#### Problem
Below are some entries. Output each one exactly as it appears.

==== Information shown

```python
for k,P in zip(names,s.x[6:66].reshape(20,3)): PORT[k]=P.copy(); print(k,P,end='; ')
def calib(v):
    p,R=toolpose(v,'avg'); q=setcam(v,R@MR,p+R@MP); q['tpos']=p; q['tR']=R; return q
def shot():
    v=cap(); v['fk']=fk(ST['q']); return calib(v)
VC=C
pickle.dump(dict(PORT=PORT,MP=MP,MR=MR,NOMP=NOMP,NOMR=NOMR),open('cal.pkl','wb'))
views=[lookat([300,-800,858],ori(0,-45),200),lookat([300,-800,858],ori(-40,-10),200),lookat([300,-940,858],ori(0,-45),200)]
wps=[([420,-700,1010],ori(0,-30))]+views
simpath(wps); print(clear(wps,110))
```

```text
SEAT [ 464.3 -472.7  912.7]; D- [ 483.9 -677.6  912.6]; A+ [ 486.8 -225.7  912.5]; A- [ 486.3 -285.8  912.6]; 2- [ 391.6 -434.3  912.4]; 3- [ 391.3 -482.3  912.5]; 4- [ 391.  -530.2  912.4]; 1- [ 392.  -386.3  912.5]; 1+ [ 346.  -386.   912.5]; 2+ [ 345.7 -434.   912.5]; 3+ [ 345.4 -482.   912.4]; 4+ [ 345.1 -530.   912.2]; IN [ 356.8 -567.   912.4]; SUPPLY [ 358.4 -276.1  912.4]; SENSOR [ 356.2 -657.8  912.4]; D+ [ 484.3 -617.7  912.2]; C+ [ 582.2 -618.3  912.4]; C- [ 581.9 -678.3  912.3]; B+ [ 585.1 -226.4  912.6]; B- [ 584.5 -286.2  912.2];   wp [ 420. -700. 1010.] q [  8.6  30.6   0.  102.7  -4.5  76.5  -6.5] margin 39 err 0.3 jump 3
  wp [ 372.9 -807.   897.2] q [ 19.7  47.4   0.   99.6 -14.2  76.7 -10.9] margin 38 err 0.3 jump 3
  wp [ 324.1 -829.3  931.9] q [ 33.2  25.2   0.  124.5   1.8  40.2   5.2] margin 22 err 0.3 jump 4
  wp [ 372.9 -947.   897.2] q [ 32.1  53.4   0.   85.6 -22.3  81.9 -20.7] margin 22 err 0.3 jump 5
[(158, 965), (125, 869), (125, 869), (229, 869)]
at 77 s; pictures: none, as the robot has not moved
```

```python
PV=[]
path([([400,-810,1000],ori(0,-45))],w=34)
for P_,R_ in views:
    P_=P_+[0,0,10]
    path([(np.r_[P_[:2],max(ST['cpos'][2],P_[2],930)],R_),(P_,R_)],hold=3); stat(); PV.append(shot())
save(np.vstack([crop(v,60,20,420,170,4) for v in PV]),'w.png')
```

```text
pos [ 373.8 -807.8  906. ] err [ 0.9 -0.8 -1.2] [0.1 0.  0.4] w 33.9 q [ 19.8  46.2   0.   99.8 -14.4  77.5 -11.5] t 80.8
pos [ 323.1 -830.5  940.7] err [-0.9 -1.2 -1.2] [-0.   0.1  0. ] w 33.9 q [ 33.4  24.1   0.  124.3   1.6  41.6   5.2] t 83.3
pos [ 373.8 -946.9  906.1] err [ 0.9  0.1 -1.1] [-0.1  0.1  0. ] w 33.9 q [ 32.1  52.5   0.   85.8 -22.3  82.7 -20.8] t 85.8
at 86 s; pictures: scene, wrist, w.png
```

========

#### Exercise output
```python
for k,P in zip(names,s.x[6:66].reshape(20,3)): PORT[k]=P.copy(); print(k,P,end='; ')
def calib(v):
    p,R=toolpose(v,'avg'); q=setcam(v,R@MR,p+R@MP); q['tpos']=p; q['tR']=R; return q
def shot():
    v=cap(); v['fk']=fk(ST['q']); return calib(v)
VC=C
pickle.dump(dict(PORT=PORT,MP=MP,MR=MR,NOMP=NOMP,NOMR=NOMR),open('cal.pkl','wb'))
views=[lookat([300,-800,858],ori(0,-45),200),lookat([300,-800,858],ori(-40,-10),200),lookat([300,-940,858],ori(0,-45),200)]
wps=[([420,-700,1010],ori(0,-30))]+views
simpath(wps); print(clear(wps,110))
```

```text
SEAT [ 464.3 -472.7  912.7]; D- [ 483.9 -677.6  912.6]; A+ [ 486.8 -225.7  912.5]; A- [ 486.3 -285.8  912.6]; 2- [ 391.6 -434.3  912.4]; 3- [ 391.3 -482.3  912.5]; 4- [ 391.  -530.2  912.4]; 1- [ 392.  -386.3  912.5]; 1+ [ 346.  -386.   912.5]; 2+ [ 345.7 -434.   912.5]; 3+ [ 345.4 -482.   912.4]; 4+ [ 345.1 -530.   912.2]; IN [ 356.8 -567.   912.4]; SUPPLY [ 358.4 -276.1  912.4]; SENSOR [ 356.2 -657.8  912.4]; D+ [ 484.3 -617.7  912.2]; C+ [ 582.2 -618.3  912.4]; C- [ 581.9 -678.3  912.3]; B+ [ 585.1 -226.4  912.6]; B- [ 584.5 -286.2  912.2];   wp [ 420. -700. 1010.] q [  8.6  30.6   0.  102.7  -4.5  76.5  -6.5] margin 39 err 0.3 jump 3
  wp [ 372.9 -807.   897.2] q [ 19.7  47.4   0.   99.6 -14.2  76.7 -10.9] margin 38 err 0.3 jump 3
  wp [ 324.1 -829.3  931.9] q [ 33.2  25.2   0.  124.5   1.8  40.2   5.2] margin 22 err 0.3 jump 4
  wp [ 372.9 -947.   897.2] q [ 32.1  53.4   0.   85.6 -22.3  81.9 -20.7] margin 22 err 0.3 jump 5
[(158, 965), (125, 869), (125, 869), (229, 869)]
at 77 s; pictures: none, as the robot has not moved
```

```python
PV=[]
path([([400,-810,1000],ori(0,-45))],w=34)
for P_,R_ in views:
    P_=P_+[0,0,10]
    path([(np.r_[P_[:2],max(ST['cpos'][2],P_[2],930)],R_),(P_,R_)],hold=3); stat(); PV.append(shot())
save(np.vstack([crop(v,60,20,420,170,4) for v in PV]),'w.png')
```

```text
pos [ 373.8 -807.8  906. ] err [ 0.9 -0.8 -1.2] [0.1 0.  0.4] w 33.9 q [ 19.8  46.2   0.   99.8 -14.4  77.5 -11.5] t 80.8
pos [ 323.1 -830.5  940.7] err [-0.9 -1.2 -1.2] [-0.   0.1  0. ] w 33.9 q [ 33.4  24.1   0.  124.3   1.6  41.6   5.2] t 83.3
pos [ 373.8 -946.9  906.1] err [ 0.9  0.1 -1.1] [-0.1  0.1  0. ] w 33.9 q [ 32.1  52.5   0.   85.8 -22.3  82.7 -20.8] t 85.8
at 86 s; pictures: scene, wrist, w.png
```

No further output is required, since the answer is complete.